Paul-André Proulx

Littérature Québecoises


Amyot, Linda.

Les Heures africaines. Éd. Leméac, 2013, 131 p.

Le Temps qui tue

Quand le temps file comme des heures africaines, c'est-à-dire à pas de tortue, les masques tombent à l'avantage ou au désavantage de ce qui est inhibé. Les sensibilités deviennent percutantes. Autrement dit, Linda Amyot a l'art de percer l'intimité de ses personnages pour débusquer la face cachée de leur personnalité.


Pour s'y faire, elle dirige ses protagonistes vers l'ailleurs. Ses 14 nouvelles empruntent la route de la Martinique, du Mexique, de l'Italie, de l'Irlande, du Vietnam, du Danemark, des États-Unis… Le contexte géographique n'est qu'un prétexte pour déboucher sur une dimension qui dépasse les héros entraînés dans leur monde parallèle composé de sentiments jamais exprimés. La retenue semble la norme qui façonne les âmes emprisonnées par des conduites dictées par la peur d'être ce qu'elles sont.

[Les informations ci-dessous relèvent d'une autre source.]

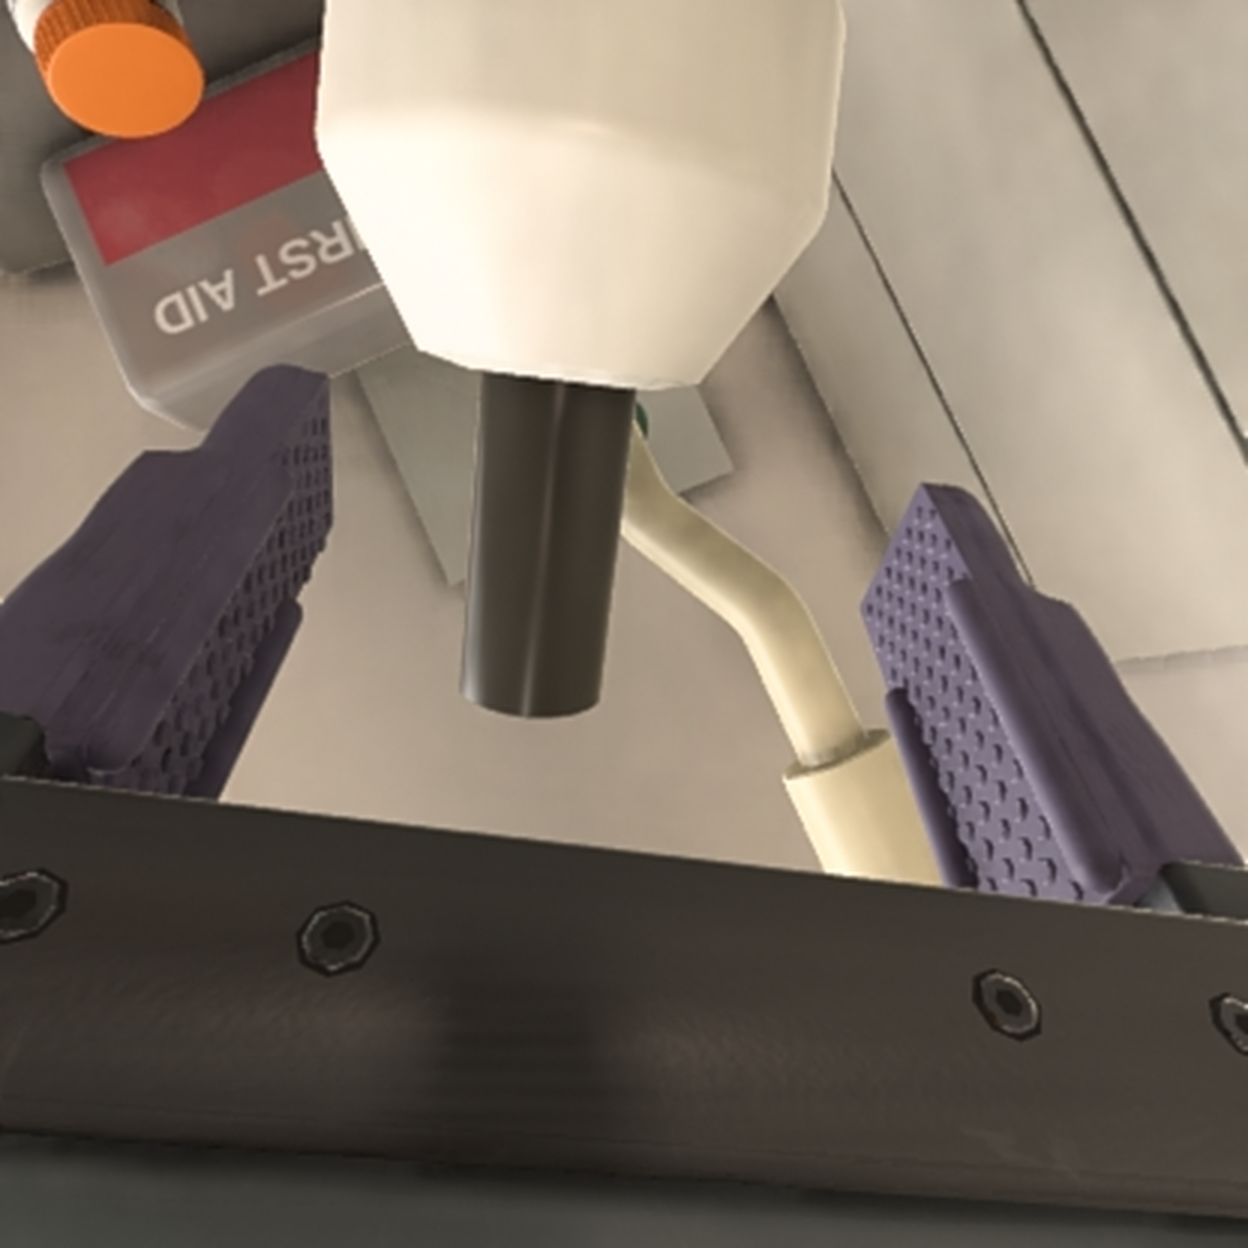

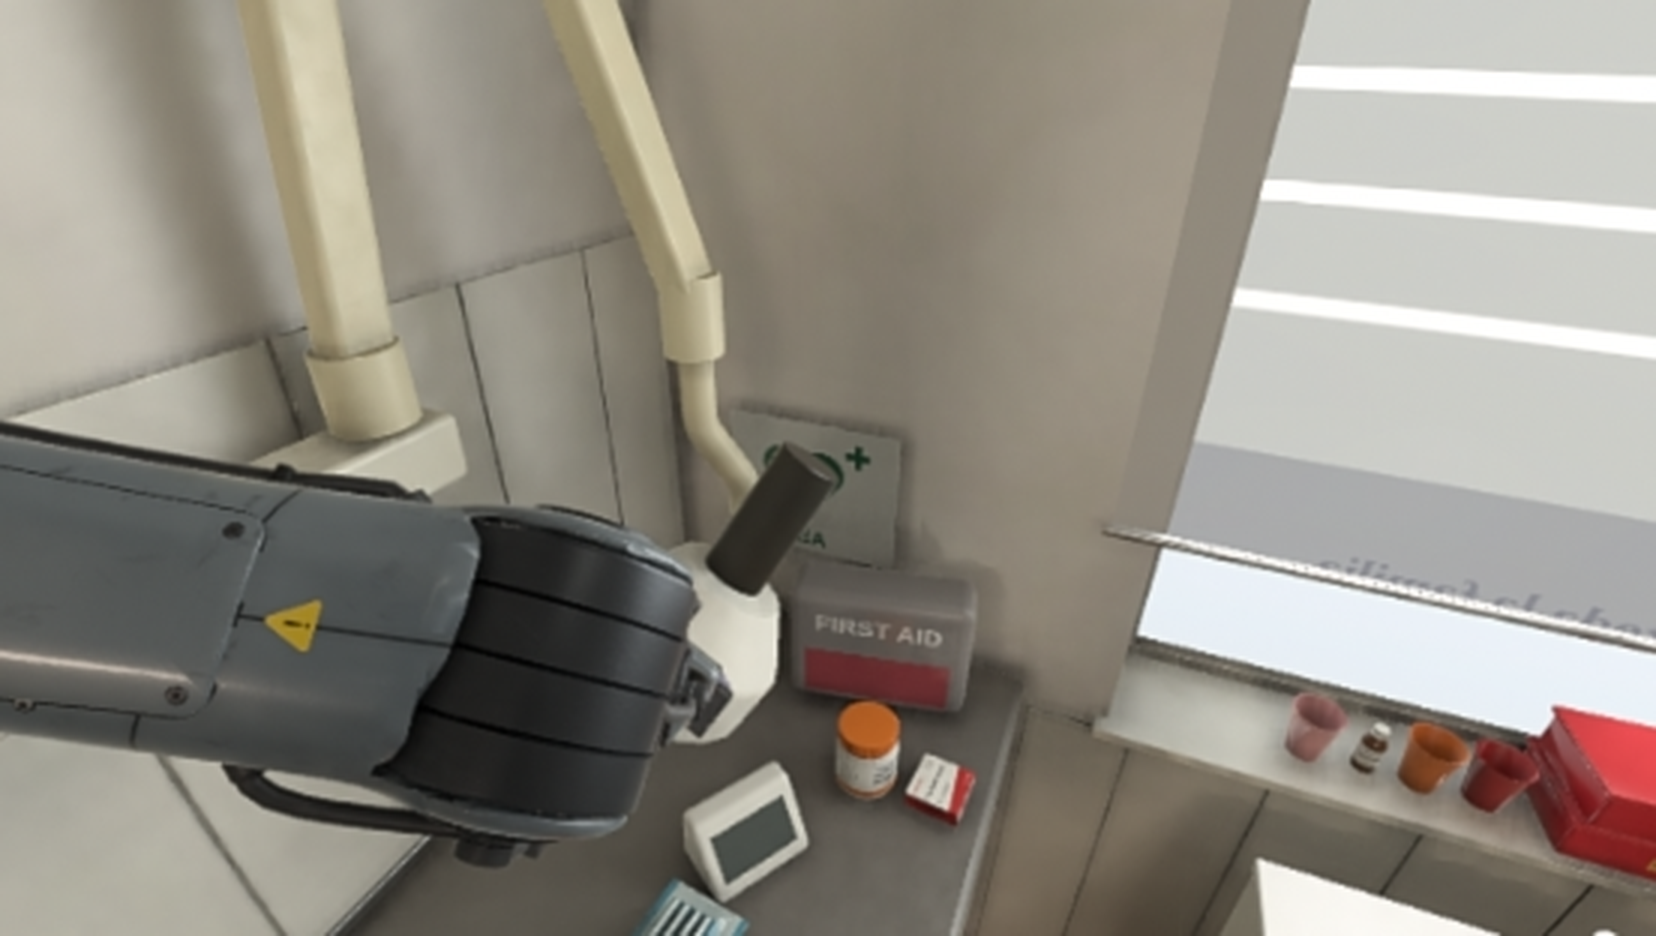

À Venise, la visite d'un cimetière amène un couple à sentir ce qui est mort en eux. En Nouvelle-Angleterre, un autre couple réalise leur solitude en présence d'un phoque solitaire près d'une plage désertée. À Cuba, ce sont les illusions qui s'envolent. Tout ce qui compose le mal-être éclate quand le temps perd de son importance. L'activisme est le meilleur des somnifères. En somme, chacun réalise qu'il aurait pu vivre plus intensément, goûter à la vie plus goulument. Au contraire, le temps a érodé comme la mer les rives de sa personnalité.

La plume de l'auteure est économe. Avec peu de mots, elle décrit parfaitement les maux de l'âme, elle suspecte les tsunamis qui s'organisent et découvre les fêlures qui causent les effondrements. Bref, Linda Amyot sert une mise en garde à tous ceux qui ne veulent pas mourir à eux-mêmes.